В тёмном пространстве архива, куда он погружался прошлой ночью, он понял одну простую, ужасающую вещь. Спасение Максима и уничтожение «Северного Моста» – это не две разные задачи. Это одна и та же.
«Северный Мост» был не оружием. Он был системой жизнеобеспечения для новой, мёртвой реальности. Той, в которой не будет ни боли, ни выбора. А значит – и настоящего Максима.
– Прекрасно, – Крутов удовлетворённо кивнул. – Елена Викторовна, введите его в курс дела по скорректированному протоколу.
Елена подошла, развернув перед ним планшет. Она начала говорить о новых стабилизирующих полях, о фильтрации пси-резонанса, о необходимости более глубокого, но контролируемого погружения.
Артём смотрел на схемы и видел другое. Он видел уязвимости. Он видел, как их примитивная технология отчаянно пытается обуздать фундаментальную силу вселенной. Они построили плотину из палок и грязи посреди космической реки.
Он слушал, кивал, задавал правильные, технически грамотные вопросы сломленного инженера, который пытается ухватиться за последнюю соломинку. Он позволил Елене поверить, что она снова полностью контролирует его – свой самый ценный и самый нестабильный инструмент.

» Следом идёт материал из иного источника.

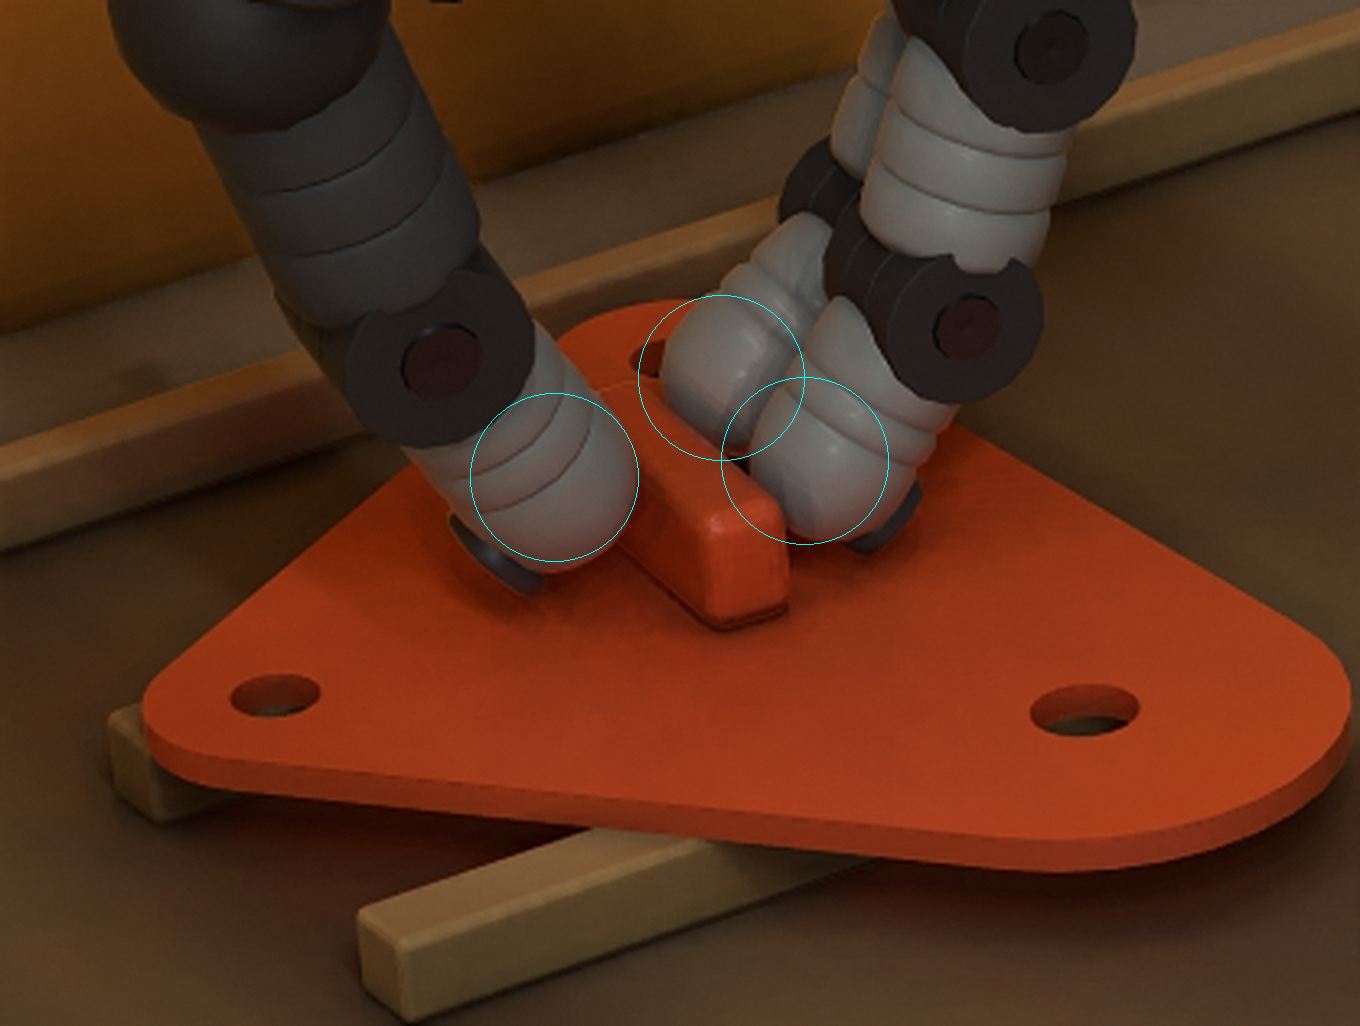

Его истинный план был другим.
Он больше не собирался бороться с потоком. Он становился им. Хищным током в проводке их адской машины.
Он не собирался саботировать «Омегу». Наоборот. Он поможет им. Он станет самым идеальным, самым послушным, самым эффективным камертоном, который они могли себе представить. Он доведёт их эксперимент до пика. До той самой точки, где синхронизация между «Анатолией» и «Северным Мостом» станет абсолютной.

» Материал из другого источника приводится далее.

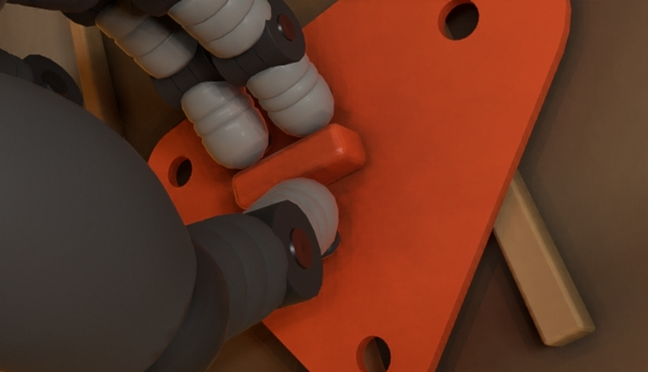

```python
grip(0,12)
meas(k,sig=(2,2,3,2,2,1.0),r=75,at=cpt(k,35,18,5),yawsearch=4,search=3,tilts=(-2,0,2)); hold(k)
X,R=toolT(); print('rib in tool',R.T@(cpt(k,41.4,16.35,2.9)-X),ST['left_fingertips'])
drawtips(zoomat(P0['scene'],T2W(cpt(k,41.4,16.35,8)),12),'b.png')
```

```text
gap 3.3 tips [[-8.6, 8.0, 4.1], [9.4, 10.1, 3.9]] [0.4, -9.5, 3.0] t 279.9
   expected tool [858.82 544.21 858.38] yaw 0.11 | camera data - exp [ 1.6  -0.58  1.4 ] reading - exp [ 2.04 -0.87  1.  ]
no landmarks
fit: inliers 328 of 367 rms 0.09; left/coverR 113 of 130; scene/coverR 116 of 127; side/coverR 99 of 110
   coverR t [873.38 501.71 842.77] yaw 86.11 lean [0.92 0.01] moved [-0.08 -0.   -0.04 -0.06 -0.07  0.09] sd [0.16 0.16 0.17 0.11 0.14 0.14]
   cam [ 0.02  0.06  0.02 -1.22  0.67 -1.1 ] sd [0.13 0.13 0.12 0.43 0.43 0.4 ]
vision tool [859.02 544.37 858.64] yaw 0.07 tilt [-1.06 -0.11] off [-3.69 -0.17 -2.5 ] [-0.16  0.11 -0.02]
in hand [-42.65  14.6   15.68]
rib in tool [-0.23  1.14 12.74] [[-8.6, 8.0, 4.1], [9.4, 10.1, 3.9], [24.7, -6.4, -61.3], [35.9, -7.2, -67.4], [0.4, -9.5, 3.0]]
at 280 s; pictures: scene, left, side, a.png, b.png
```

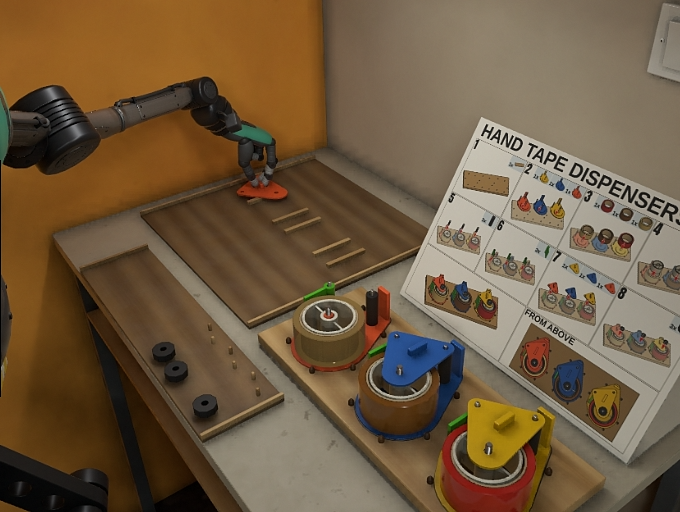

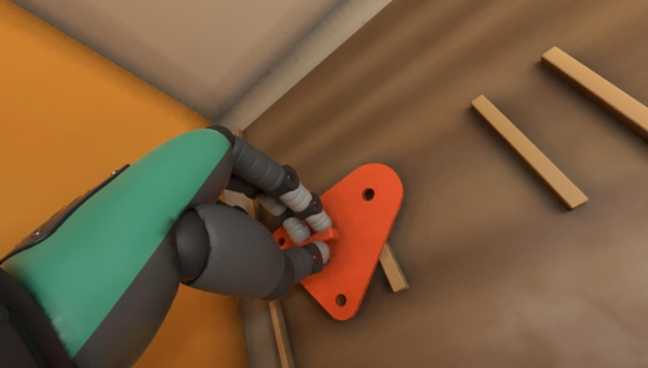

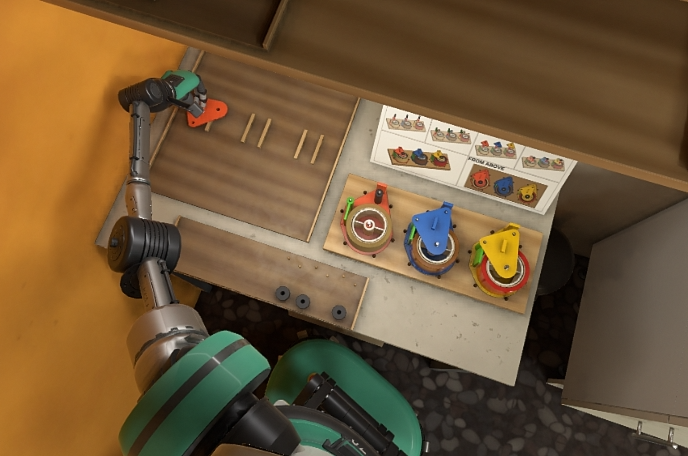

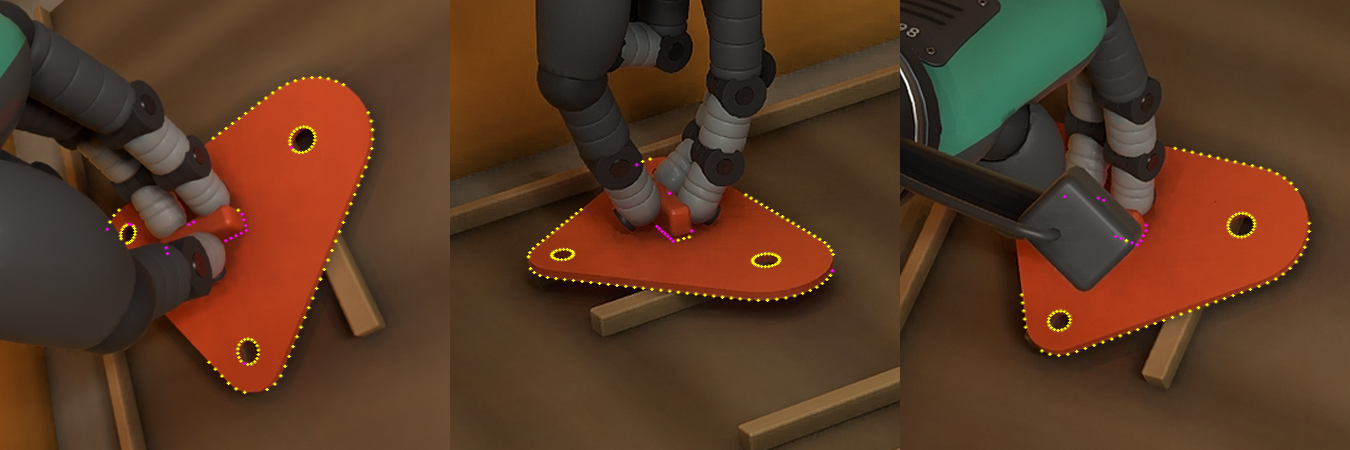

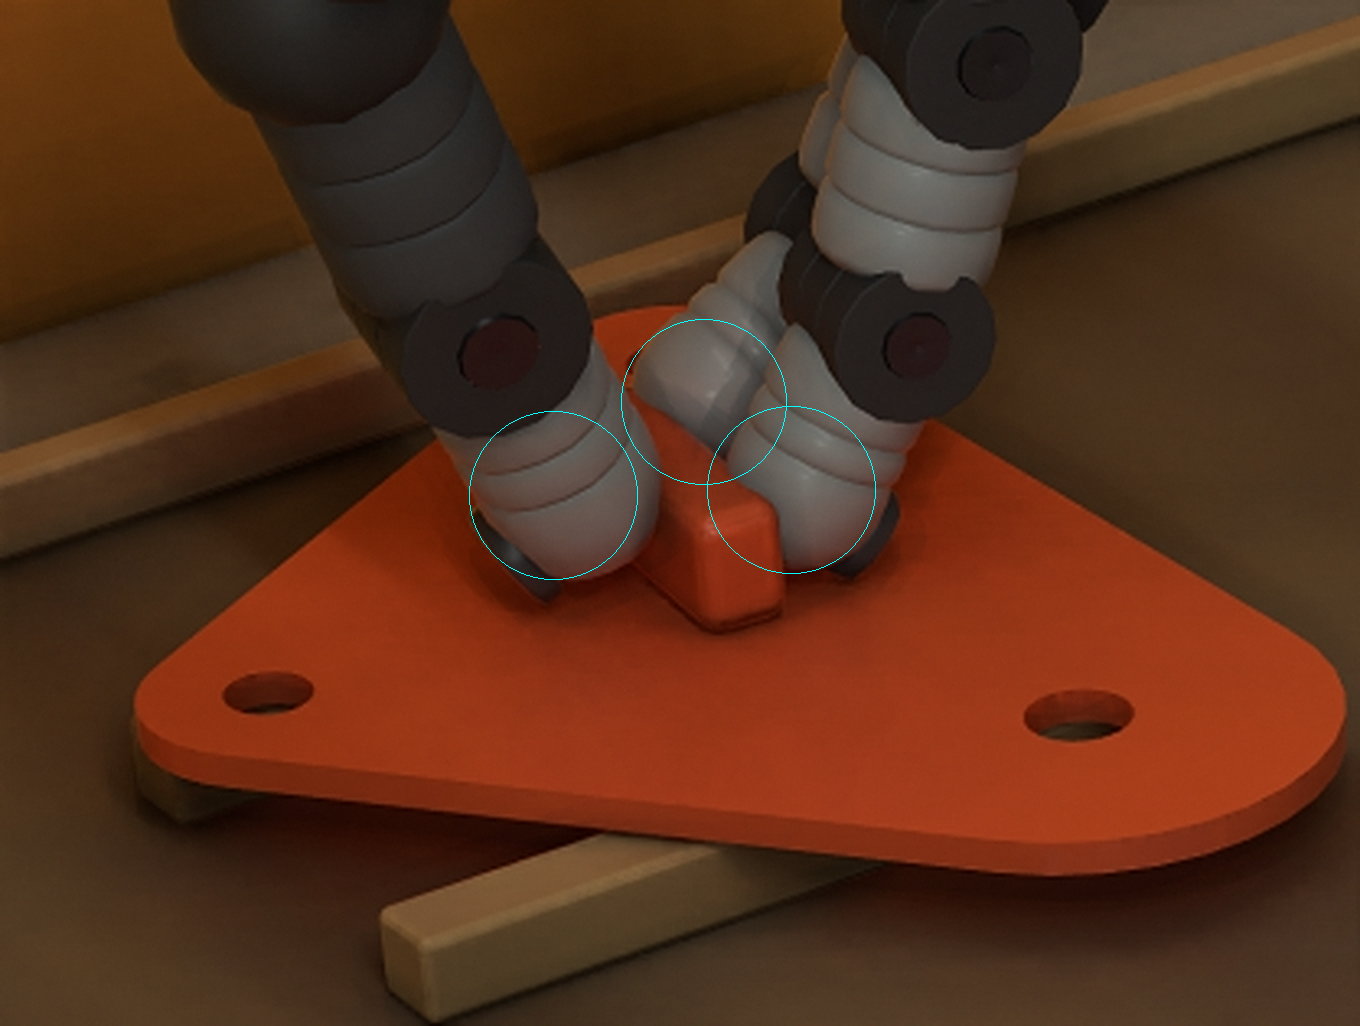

И именно в этот момент, когда вся их адская машина будет на пике мощности, уязвимая, как натянутая до предела струна, он, используя своё уникальное знание о Спирали, нанесёт удар.
Он не просто разорвёт связь.
Он использует всю мощь «Анатолии», чтобы отправить по этому «квантовому волноводу» не исцеляющий импульс, а вирус. Разрушительный пакет данных, который обрушит операционную систему «Северного Моста» изнутри.
Это было самоубийство. Он это знал. Стать каналом для такой силы означало гарантированное стирание. Но другого пути не было.
Его статус изменён: двойной агент в войне концепций. Против тех, кто хотел её отменить.